SEC postpones decision on spot Ethereum ETF

Die US-Börsenaufsicht SEC (hat ihre Entscheidung) zu mehreren Ethereum-ETFs auf Mai 2024 verschoben. Betroffen sind unter anderem der Hashdex Nasdaq Ethereum ETF und der Grayscale Ethereum Futures ETF. Die SEC hat weitere Schritte eingeleitet und bittet die Öffentlichkeit um Stellungnahmen, ob diese ETFs gelistet werden sollen.

Neben den genannten ETFs hat die SEC auch Entscheidungen zum VanEck spot Ethereum ETF sowie zum von Cathie Woods ARK Invest und 21Shares vorgeschlagenen spot Ethereum ETF vertagt. Analysten hatten mit diesen Verzögerungen gerechnet, da die Behörde in der Vergangenheit ähnlich vorging. Zwar wurden bereits Ethereum-Futures-ETFs genehmigt, aber noch kein Spot- oder Mischprodukt.

Das Marktinteresse richtet sich derzeit auf die Genehmigung von 13 Spot-Bitcoin-ETFs durch die SEC. Analysten schätzen die Wahrscheinlichkeit einer Zulassung auf 90 % und erwarten eine Entscheidung möglicherweise schon am 10. Januar.

Eine mögliche Genehmigung wäre ein positives Signal für den institutionellen Zugang zu Bitcoin, der in den letzten sechs Monaten um mehr als 44 % gewachsen ist.

 

NFT Trader exploited, but Apes recovered

Bei einem jüngsten Cyberangriff auf die P2P-Handelsplattform NFT Trader — ein „Scavenger“ entwendete NFTs aus den Kollektionen Bored Ape Yacht Club (BAYC) und Mutant Ape Yacht Club (MAYC) — gelang es der Community, alle Assets innerhalb von 24 Stunden erfolgreich zurückzuholen.

Der Angreifer forderte ein Lösegeld von 120 Ether (ETH) (ca. 267.000 $). Boring Security — ein von ApeCoin finanziertes Non-Profit-Web3-Sicherheitsprojekt — leitete die Rückholung und zahlte die Prämie. Greg Solano — Mitgründer von Yuga Labs (dem Unternehmen hinter den NFT-Kollektionen) — übernahm die Kosten.

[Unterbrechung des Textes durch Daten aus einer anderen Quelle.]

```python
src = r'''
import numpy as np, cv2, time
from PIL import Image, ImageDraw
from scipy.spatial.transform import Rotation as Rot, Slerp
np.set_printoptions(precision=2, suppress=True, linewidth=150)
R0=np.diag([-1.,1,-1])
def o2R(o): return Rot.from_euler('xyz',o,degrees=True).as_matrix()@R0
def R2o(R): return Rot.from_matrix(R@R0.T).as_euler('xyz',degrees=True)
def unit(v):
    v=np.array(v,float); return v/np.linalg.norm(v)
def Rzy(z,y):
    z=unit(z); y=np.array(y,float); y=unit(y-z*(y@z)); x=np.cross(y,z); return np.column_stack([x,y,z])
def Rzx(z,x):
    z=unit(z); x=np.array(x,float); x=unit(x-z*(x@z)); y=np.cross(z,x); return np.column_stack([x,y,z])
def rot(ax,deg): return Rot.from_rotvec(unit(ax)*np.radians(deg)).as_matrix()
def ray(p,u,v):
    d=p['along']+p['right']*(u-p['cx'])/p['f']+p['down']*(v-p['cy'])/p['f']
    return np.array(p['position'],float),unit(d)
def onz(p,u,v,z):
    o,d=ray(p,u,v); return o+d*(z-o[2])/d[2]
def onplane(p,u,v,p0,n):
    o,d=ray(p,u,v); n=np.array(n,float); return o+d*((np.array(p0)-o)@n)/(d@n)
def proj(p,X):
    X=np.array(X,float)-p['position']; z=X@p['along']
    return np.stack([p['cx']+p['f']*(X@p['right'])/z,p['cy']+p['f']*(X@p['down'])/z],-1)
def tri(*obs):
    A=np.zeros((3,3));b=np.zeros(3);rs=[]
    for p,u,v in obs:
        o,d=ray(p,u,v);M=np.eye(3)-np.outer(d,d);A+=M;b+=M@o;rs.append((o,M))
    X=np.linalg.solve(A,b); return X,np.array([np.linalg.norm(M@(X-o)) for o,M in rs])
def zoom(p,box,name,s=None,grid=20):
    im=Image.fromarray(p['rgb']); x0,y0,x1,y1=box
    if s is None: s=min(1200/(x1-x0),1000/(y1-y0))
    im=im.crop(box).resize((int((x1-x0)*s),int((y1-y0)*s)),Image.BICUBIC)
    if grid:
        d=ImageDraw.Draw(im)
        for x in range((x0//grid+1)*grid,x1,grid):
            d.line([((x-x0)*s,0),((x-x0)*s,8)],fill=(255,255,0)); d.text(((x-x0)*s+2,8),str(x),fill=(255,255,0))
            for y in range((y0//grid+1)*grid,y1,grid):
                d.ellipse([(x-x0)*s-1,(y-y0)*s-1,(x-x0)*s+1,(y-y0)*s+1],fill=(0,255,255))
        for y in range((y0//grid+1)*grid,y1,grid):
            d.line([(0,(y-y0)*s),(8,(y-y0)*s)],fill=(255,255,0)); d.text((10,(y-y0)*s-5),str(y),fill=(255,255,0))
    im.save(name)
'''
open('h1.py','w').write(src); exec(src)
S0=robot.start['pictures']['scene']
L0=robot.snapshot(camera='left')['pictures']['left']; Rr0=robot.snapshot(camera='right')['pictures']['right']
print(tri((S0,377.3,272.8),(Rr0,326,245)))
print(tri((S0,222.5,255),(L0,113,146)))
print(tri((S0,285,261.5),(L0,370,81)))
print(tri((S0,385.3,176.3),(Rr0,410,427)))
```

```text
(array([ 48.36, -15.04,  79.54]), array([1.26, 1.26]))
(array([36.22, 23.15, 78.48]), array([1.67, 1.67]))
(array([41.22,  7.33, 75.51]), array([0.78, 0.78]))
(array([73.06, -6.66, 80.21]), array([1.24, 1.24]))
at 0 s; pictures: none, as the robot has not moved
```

Der Vorfall machte eine Schwachstelle deutlich, die bei einem Smart-Contract-Upgrade elf Tage zuvor eingeführt wurde und durch Missbrauch einer Multicall-Funktion unbefugte NFT-Transfers ermöglichte.

Die Attacke veranlasste die Community, die Berechtigungen für bestimmte Verträge zu entziehen, um weitere Diebstähle zu verhindern. Dieser Exploit zeigt erneut die anhaltenden Sicherheitsherausforderungen im NFT-Bereich.

 

Ledger library compromised: what were they thinking?

Bei einem aktuellen DeFi-Vorfall nutzte ein Angreifer eine Schwachstelle in der Ledger-Hardware-Wallet-Connector-Bibliothek am 14. Dezember aus und gefährdete damit das gesamte dezentrale DApp-Ökosystem.

Obwohl Ledger schnell einen Patch veröffentlichte, wurden durch den Exploit mehr als $650,000 von mehreren Opfern gestohlen. Der Angreifer brachte Web3-Nutzer dazu, bösartige Token-Freigaben zu erteilen, indem er eine Phishing-Sicherheitslücke ausnutzte, die auf dem Computer eines ehemaligen Ledger-Mitarbeiters entstanden war.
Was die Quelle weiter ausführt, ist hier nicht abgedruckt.